Melba listened with interest. She had a great fondness for birds. Whenever the opportunity presented itself, she would run up the hill behind the house and play dead upon a rocky eminence, hoping to lure a hungry raptor from the air. After a few hours, supine, staring at the pointillated blue and white of the sky, she would experience restless motion in her limbs and roaring in her ears, and hurry home for freezer pastries and milk. But she would always return to the eminence, dreaming of the young hawk that would descend from the sky to stick its beak into her viscera. She would start up, catching it unawares, and tame it, teaching it to ride upon her forearm, and, in leather gauntlet, she would journey through life providing a perch for a compact, responsive friend whose physical and emotional maintenance would become her great calling. Gigi Zuzzo, however, pronounced the word “bird” so as to emphasize its tinny, brittle quality, alerting Melba to its irreconcilability with the word “friend,” which she knew had a warm center, like runny caramel in a chocolate square.

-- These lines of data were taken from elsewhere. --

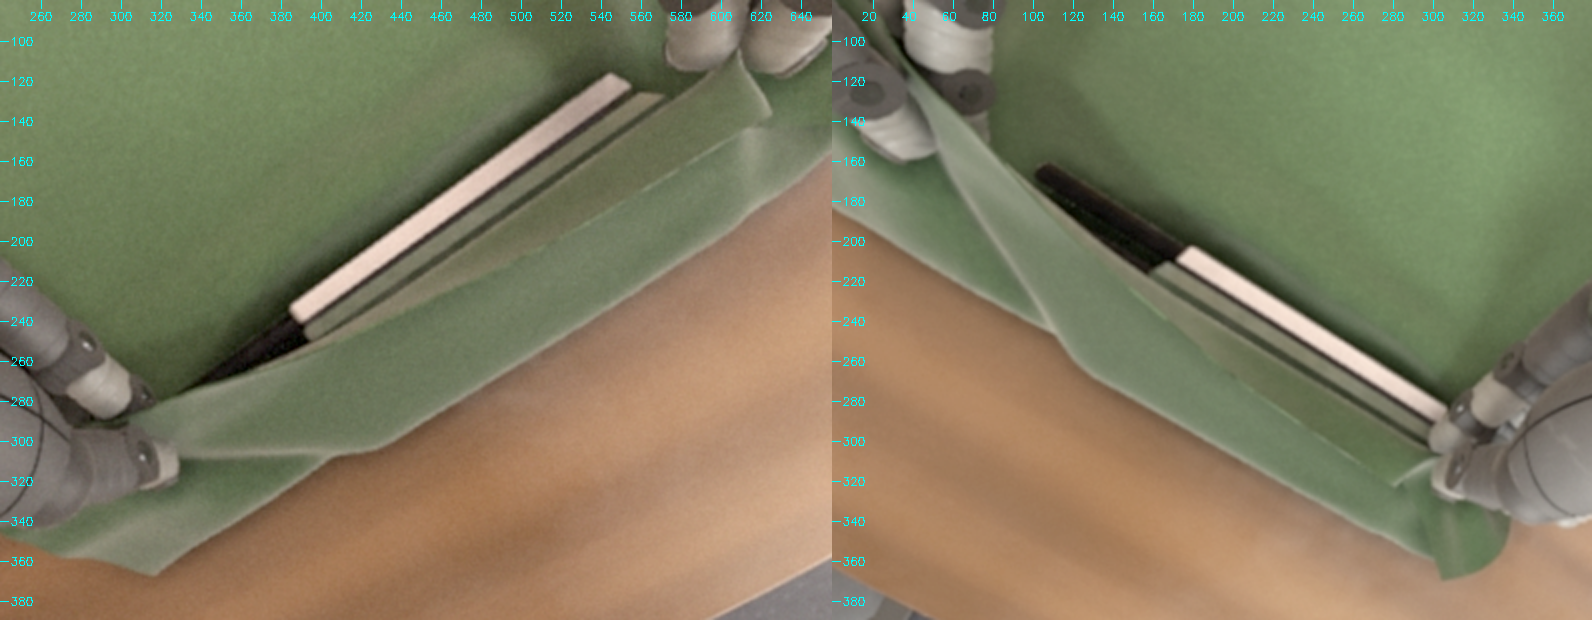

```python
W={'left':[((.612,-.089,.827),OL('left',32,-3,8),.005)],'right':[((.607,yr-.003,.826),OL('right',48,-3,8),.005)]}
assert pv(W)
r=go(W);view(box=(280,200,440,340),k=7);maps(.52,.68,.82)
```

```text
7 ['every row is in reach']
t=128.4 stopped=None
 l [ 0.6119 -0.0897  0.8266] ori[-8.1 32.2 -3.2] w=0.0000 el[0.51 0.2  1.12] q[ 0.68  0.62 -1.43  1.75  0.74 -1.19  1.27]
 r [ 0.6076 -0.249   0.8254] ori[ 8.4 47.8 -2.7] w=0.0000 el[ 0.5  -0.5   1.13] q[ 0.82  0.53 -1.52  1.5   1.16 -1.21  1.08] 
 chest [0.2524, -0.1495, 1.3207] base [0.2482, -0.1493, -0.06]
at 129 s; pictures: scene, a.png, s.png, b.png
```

“Shane Joseph’s vagrancy brought him to Pike’s ditch,” said Gigi Zuzzo, “but he was only passing through. He didn’t intend to stay there. He was a true vagrant, not the type that’s always looking for some excuse to settle down. But your father invited him to spend the night beneath the footbridge, and Shane Joseph agreed. The next thing … Kablooey!”
“Kablooey,” echoed Melba.
“Bird droppings are flammable!” cried Gigi Zuzzo. “Your father treads lightly. He had no problems skimming over the bird droppings that had accumulated under the footbridge. But vagrants shuffle, Melba. They have a shuffling gait, and they tend to take great big breaths, like this, Melba,” Gigi Zuzzu expanded her impressive diaphragm. “It’s a tendency vagrants have. They think it demonstrates that they are unconfined. These breaths are expressive of the vagrant’s sense of freedom, do you understand? Now combine these deep breaths with kicked up bird droppings, rum vapor, and a stubby cigar and what do you get?”